Explain the reflections and tweaks you have made along the way and the reasons why you made these changes. Share your evidence for these decisions.
What methods have you used to collect information about the tweaks?
How have you been systematic in that collection?
What does the information tell you?
What are you going to do with the information in terms of understanding what needed ‘tweaking’ and why?
The main methods that I have used this year to guide the changes that I have made to made inquiry is student voice. I have asked them verbally, during the course of conversation within the lesson as they are working and noted down what they were saying. An example of this is on this blog post here, where we had tried two different methods and. I was asking them what they thought of them.
Examples of student voice and how I used it.
"I preferred this week when everyone was working together. It gave me a clear view of the
work and defining the meanings of the words we don’t know." - I kept in time where the whole class is working on words that they pull out of the reading - we find the words and meanings together.
"I liked talking about it together instead of doing the slide but I also wanted to read the
reading myself." - I made sure there was time where we read as a whole class and time where they could go through it in their own time.
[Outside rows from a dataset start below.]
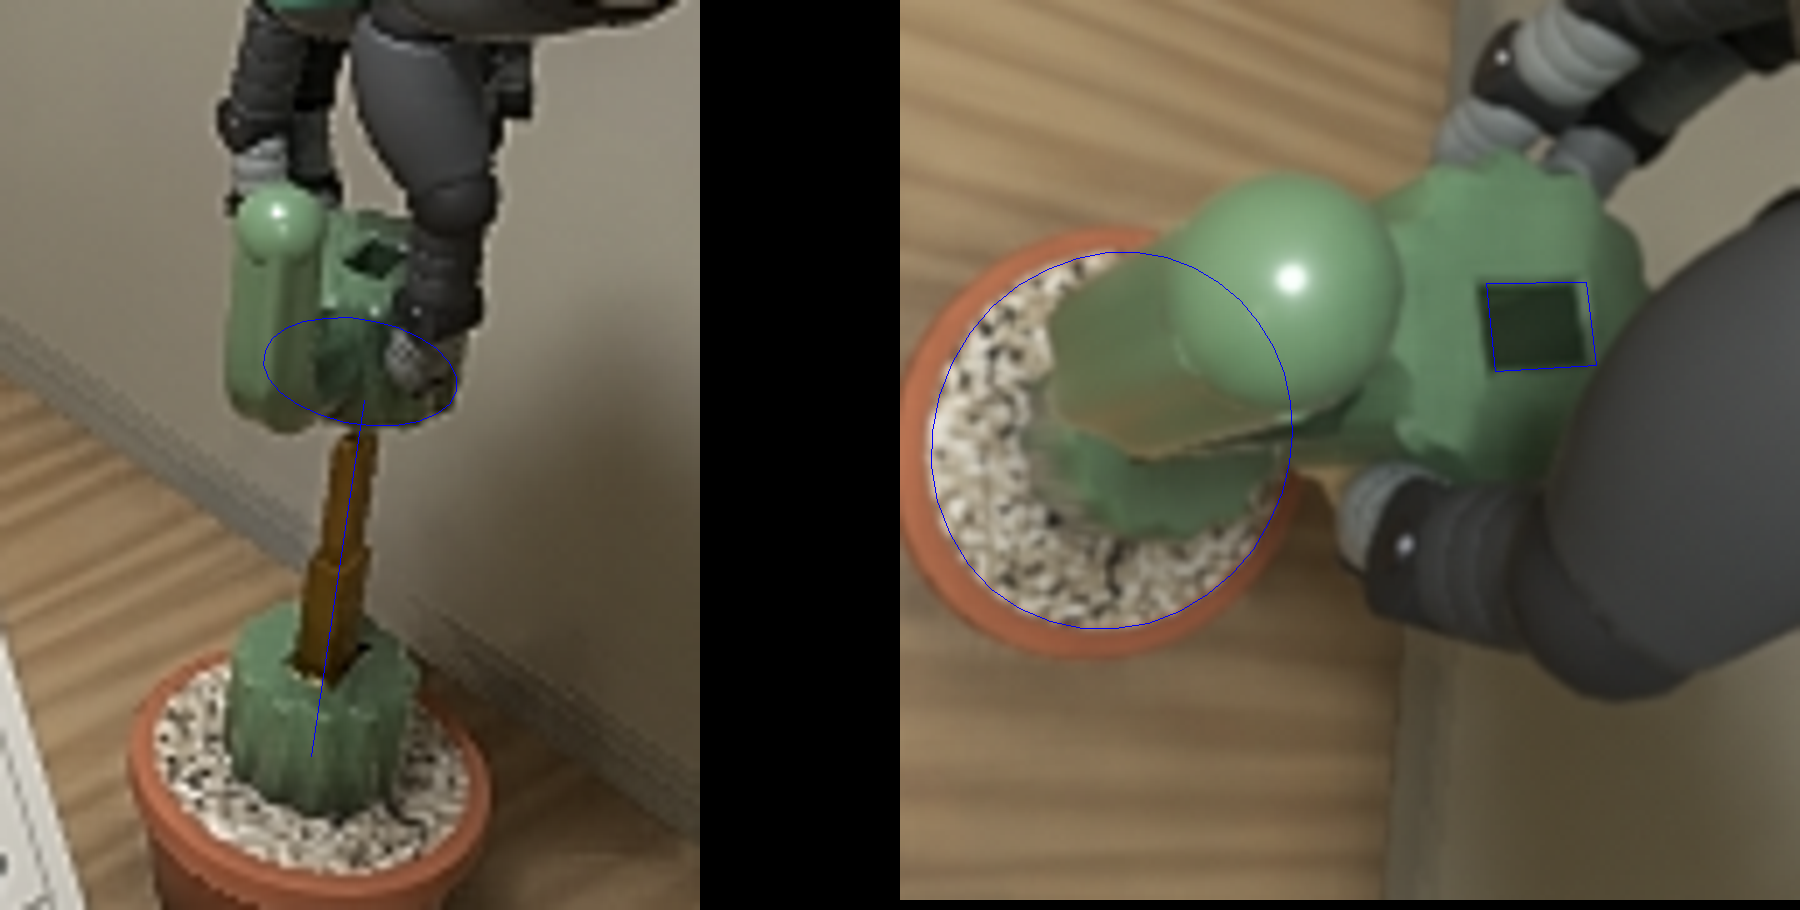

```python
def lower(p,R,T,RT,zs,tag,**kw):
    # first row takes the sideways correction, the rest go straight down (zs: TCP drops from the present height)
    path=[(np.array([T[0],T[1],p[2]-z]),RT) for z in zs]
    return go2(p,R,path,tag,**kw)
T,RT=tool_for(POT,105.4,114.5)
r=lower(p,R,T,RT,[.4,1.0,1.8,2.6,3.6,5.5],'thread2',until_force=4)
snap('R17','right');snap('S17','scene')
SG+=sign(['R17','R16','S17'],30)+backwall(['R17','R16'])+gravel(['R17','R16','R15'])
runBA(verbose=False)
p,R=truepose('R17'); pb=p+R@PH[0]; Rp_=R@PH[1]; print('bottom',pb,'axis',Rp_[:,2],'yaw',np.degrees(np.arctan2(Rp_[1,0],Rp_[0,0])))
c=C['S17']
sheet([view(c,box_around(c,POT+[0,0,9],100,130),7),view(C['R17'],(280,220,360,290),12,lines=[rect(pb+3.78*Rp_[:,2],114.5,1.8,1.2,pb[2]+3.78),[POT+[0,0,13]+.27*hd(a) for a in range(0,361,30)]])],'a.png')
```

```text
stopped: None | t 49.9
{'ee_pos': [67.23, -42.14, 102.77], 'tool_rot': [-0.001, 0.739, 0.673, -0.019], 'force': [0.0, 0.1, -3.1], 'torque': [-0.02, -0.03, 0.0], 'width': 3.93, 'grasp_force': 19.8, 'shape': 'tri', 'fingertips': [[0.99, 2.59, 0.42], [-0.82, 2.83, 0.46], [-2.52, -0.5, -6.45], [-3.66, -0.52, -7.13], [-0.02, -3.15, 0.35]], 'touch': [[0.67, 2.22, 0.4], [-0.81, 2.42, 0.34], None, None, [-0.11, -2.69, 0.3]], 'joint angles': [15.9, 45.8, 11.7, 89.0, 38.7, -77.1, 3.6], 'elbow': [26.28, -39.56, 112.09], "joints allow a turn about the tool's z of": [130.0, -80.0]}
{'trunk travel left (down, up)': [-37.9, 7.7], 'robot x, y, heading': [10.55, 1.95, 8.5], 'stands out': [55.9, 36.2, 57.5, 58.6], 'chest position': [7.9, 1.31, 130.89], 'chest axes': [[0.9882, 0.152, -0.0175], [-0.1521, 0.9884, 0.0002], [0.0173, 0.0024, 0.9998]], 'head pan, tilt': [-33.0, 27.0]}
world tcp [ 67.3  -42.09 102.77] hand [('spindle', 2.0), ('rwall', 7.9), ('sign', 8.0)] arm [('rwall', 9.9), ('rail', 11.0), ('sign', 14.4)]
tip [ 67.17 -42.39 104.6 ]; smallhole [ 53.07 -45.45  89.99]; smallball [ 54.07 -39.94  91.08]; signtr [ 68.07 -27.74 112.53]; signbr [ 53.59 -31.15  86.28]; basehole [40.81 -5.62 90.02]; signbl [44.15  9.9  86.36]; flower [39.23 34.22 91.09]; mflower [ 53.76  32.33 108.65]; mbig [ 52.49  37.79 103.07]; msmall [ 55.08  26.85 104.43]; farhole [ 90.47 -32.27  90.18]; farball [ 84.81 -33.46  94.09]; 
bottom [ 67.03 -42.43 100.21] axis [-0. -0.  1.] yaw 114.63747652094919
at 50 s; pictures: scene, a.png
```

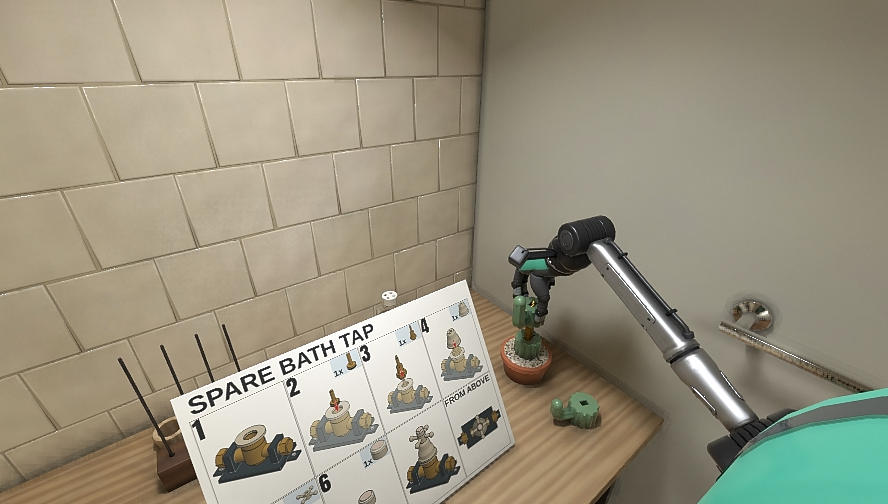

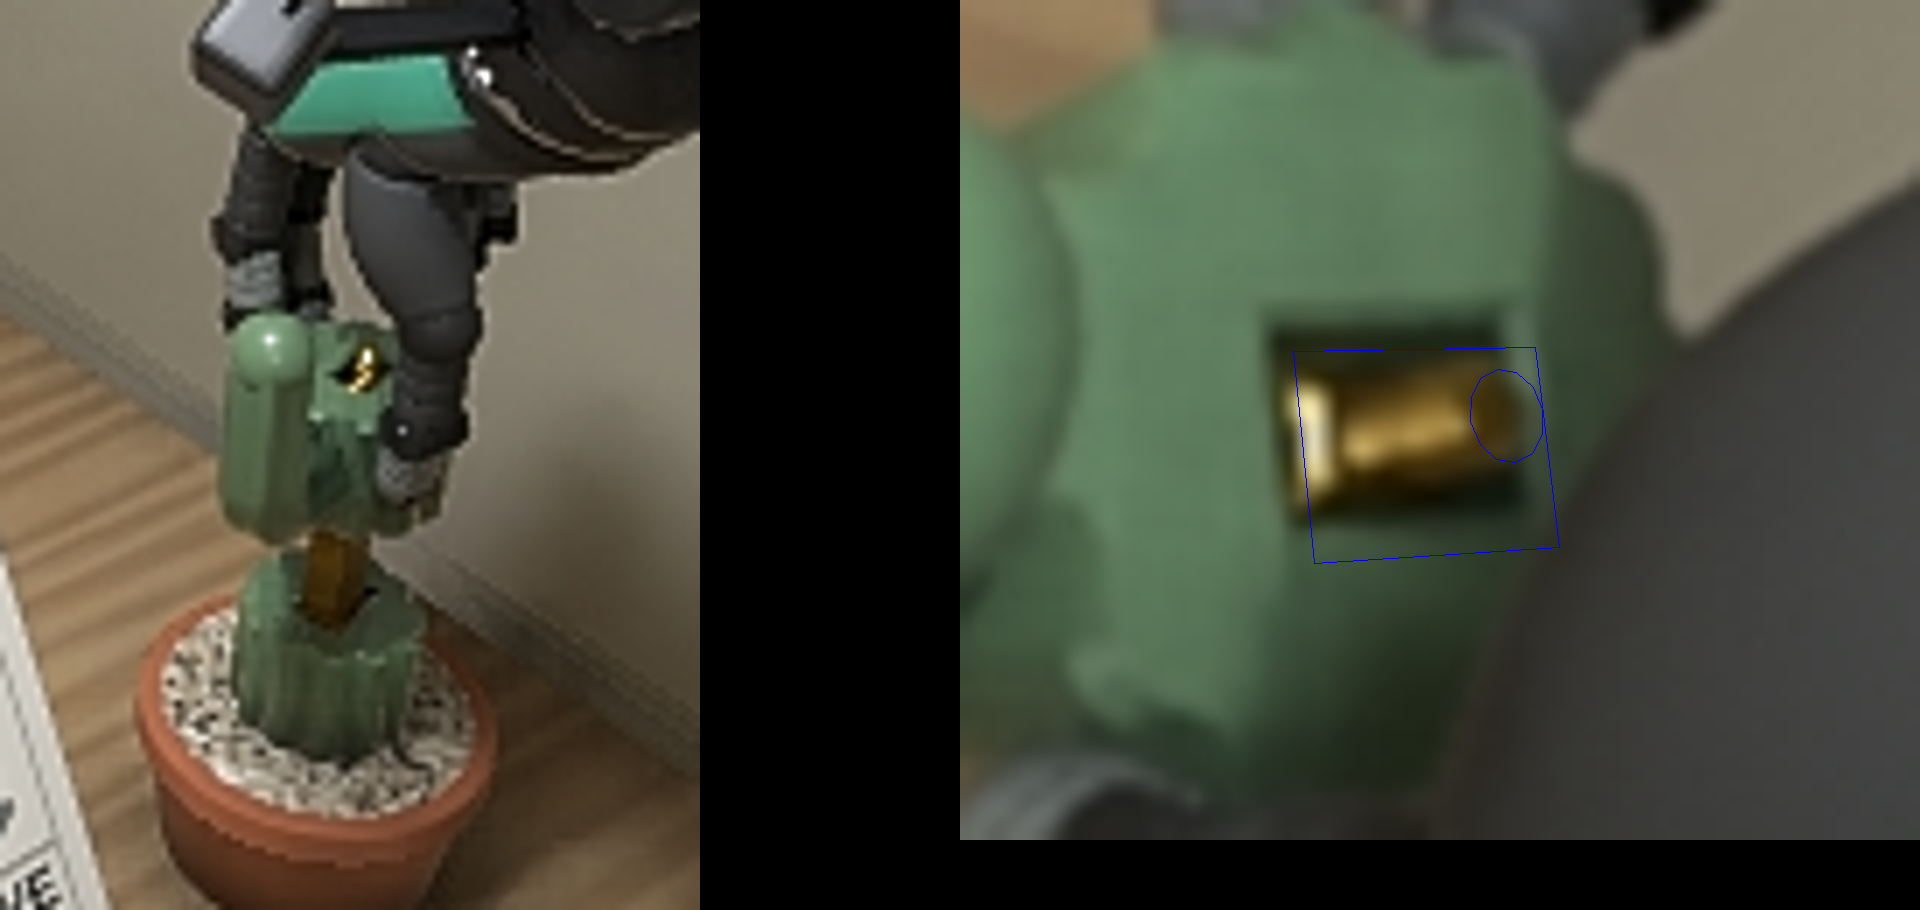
Not rushing this was key as there were students who liked one, the other and both so plenty of time to fir it all in was needed.
I have also asked them to fill in a Google form so that I could graph and compare their answers. Blog post here.
Key to asking them for their opinion on what I was trying, was me being open with them at the start of the process. I had made it clear to them what I was trying for my inquiry this year and why. I wanted them to be clear about how I was trying to improve what I was doing with my teaching to make gains for them.
Before I tried any of the intervention with my Year 11 inquiry group, I was working with our literacy specialist and trying things out with my Year 9 food tech class. This was great as it gave me chance to set up a structured piece of reading, get it checked by Mr Milford and then try it out on the Year 9 class. I could then see what worked and what didn't work in terms of the clarity of my planning and I could make changes and use what worked with my Year 11 group. It also gave me more confidence when it came to working with my senior class as this is my first year for focussing in on reading. Blog post - Reading for Planning (Y9).
Main ideas that came from trialling :-
- Having my students match words that are in the reading before they start the main reading activity.
- Using images of what is in the content of the reading
- Pulling the text apart - chunking it - to make each section easier to focus on
- Targeting the questions to each reading section and making them totally relevant to the work that the students are researching for.